Looking at OSL's journey over the past few years, especially its tilt towards institutional business, it is clear that OSL's development strategy is no longer limited to being just an exchange. Its business layout clearly outlines the profile of a comprehensive Web3 infrastructure service provider with "trading + custody + technology solutions ( SaaS ) + payment ( Banxa ) + global compliance network." This reflects the increasing maturity of Hong Kong's Web3 ecosystem, where participants are beginning to build more complex and synergistic business matrices to meet the increasingly diverse needs of institutional and high-net-worth clients.

OSL, through a series of acquisitions and globalization expansions, may confirm that Hong Kong's policy advantages can encourage more institutions to participate in the global Web3 market competition. The transition of OSL from loss to profit also illustrates that, under a clear regulatory framework, through strategic capital empowerment, focusing on core businesses, divesting redundant burdens, and actively pursuing global compliance expansion and ecological cooperation, licensed Web3 institutions in Hong Kong are fully capable of achieving sustainable profit growth.

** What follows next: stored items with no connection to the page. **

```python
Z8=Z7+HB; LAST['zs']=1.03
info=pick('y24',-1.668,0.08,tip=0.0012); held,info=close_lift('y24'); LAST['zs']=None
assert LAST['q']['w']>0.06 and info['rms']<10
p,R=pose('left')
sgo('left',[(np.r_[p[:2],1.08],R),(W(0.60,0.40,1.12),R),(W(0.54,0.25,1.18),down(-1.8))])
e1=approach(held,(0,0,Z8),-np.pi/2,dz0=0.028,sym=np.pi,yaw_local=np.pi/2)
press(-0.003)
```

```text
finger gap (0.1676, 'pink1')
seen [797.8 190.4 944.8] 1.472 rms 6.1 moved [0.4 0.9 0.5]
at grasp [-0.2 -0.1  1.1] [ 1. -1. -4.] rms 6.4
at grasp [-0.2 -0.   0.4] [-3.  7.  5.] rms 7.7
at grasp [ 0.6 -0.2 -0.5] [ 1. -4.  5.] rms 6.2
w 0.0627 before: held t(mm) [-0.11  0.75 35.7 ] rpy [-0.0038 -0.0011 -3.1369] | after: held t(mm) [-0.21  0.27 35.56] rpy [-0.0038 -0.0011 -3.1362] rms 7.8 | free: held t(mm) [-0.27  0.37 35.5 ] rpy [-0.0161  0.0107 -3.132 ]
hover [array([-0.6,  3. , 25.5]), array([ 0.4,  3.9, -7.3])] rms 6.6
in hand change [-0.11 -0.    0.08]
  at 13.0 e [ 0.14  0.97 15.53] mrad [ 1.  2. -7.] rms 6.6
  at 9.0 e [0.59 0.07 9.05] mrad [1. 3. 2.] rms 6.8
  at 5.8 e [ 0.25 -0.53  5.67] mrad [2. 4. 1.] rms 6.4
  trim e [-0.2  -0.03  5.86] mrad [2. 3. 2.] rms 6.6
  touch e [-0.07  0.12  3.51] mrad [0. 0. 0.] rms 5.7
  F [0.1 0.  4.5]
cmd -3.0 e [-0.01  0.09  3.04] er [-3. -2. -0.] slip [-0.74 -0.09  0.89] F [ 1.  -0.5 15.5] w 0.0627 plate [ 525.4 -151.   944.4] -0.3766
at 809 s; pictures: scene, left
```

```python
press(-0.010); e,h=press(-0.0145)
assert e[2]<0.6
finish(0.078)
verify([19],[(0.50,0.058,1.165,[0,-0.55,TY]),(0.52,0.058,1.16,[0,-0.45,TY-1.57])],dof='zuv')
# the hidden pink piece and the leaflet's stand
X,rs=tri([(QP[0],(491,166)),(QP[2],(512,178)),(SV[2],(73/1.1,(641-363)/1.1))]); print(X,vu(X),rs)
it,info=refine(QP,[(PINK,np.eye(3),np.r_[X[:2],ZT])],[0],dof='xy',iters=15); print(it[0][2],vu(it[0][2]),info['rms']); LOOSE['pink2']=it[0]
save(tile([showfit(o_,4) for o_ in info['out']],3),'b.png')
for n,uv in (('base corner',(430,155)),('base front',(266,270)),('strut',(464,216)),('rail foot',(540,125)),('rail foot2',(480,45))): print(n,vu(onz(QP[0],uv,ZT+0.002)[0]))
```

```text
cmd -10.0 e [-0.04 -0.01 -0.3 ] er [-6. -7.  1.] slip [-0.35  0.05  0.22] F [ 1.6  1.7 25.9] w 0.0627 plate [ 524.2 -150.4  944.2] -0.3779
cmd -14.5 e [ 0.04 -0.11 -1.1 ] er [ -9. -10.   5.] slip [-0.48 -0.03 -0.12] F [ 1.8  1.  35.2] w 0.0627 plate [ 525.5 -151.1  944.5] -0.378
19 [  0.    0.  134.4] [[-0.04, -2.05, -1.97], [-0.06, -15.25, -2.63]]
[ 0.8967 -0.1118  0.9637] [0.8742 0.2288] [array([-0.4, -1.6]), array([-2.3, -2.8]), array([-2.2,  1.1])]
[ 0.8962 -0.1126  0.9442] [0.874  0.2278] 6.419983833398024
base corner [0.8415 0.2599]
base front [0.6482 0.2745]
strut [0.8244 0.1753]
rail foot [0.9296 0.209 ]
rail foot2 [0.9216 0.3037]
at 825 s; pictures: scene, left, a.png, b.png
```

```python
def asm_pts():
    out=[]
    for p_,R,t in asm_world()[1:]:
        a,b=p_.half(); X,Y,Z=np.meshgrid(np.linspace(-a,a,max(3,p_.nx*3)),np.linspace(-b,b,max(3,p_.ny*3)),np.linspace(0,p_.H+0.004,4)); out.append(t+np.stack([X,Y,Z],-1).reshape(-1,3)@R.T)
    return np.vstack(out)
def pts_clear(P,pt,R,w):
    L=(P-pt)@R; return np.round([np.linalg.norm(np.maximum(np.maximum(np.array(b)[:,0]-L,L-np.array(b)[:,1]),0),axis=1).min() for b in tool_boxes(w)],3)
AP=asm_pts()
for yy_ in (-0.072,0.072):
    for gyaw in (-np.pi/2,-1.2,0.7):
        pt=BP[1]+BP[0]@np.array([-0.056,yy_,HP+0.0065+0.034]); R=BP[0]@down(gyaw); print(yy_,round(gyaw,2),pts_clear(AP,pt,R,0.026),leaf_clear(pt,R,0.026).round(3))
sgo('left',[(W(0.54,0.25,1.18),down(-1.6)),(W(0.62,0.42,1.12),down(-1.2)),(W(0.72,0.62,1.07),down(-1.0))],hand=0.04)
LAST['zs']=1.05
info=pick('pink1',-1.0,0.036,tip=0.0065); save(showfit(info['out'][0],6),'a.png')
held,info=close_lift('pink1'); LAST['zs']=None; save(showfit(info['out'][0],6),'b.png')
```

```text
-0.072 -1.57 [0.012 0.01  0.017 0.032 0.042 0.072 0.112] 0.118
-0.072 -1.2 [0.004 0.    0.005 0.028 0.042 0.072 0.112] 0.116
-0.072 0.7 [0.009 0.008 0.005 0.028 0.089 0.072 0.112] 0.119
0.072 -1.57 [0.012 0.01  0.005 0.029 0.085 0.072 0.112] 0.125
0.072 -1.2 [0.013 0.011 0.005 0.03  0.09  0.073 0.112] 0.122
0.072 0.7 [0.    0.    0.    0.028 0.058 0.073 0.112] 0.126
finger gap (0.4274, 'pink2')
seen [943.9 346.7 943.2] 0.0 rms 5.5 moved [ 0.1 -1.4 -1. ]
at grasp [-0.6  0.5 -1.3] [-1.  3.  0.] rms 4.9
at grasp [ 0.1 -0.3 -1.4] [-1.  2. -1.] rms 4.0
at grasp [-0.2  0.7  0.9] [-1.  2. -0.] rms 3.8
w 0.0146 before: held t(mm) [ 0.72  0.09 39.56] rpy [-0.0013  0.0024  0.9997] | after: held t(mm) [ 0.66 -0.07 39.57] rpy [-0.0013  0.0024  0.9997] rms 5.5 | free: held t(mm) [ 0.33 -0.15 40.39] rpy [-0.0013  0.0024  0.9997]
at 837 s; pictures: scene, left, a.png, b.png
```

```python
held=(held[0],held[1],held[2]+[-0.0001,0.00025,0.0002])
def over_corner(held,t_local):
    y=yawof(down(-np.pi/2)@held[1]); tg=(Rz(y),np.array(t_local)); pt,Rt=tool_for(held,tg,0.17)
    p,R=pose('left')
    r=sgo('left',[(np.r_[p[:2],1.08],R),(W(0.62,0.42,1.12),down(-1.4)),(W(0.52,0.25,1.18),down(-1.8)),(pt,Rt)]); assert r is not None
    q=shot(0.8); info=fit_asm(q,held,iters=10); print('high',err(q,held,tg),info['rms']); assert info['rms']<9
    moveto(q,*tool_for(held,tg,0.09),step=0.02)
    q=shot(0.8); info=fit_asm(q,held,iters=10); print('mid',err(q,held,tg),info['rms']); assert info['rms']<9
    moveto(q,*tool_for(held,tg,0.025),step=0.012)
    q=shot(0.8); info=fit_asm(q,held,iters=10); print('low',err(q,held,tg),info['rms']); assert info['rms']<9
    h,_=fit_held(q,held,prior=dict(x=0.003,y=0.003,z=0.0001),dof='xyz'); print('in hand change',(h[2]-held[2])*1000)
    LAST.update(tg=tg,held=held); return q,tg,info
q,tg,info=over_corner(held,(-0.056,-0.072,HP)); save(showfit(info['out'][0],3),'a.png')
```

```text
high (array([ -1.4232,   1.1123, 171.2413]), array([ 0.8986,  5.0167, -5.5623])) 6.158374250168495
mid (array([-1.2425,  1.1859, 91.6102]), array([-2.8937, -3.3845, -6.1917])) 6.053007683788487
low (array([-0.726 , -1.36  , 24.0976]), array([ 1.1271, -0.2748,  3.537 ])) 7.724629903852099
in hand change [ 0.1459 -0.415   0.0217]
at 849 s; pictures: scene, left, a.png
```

The development of Web3 in Hong Kong has entered a new stage characterized by the landing of actual businesses, institutional capital-driven growth, and global resource integration. In this stage, competition will become more intense, with OSL's phased profitability beginning with an investment of HKD 710 million and a significant turnover of senior management serving as the touchpoint for development. High costs make it a game for large capital.

In Hong Kong, there are currently nearly fifty institutions licensed to provide virtual asset trading services, not all of which are as financially robust as BGX. OSL took the lead and served a large number of institutional clients, making it increasingly difficult for later entrants to carve out their share of the market.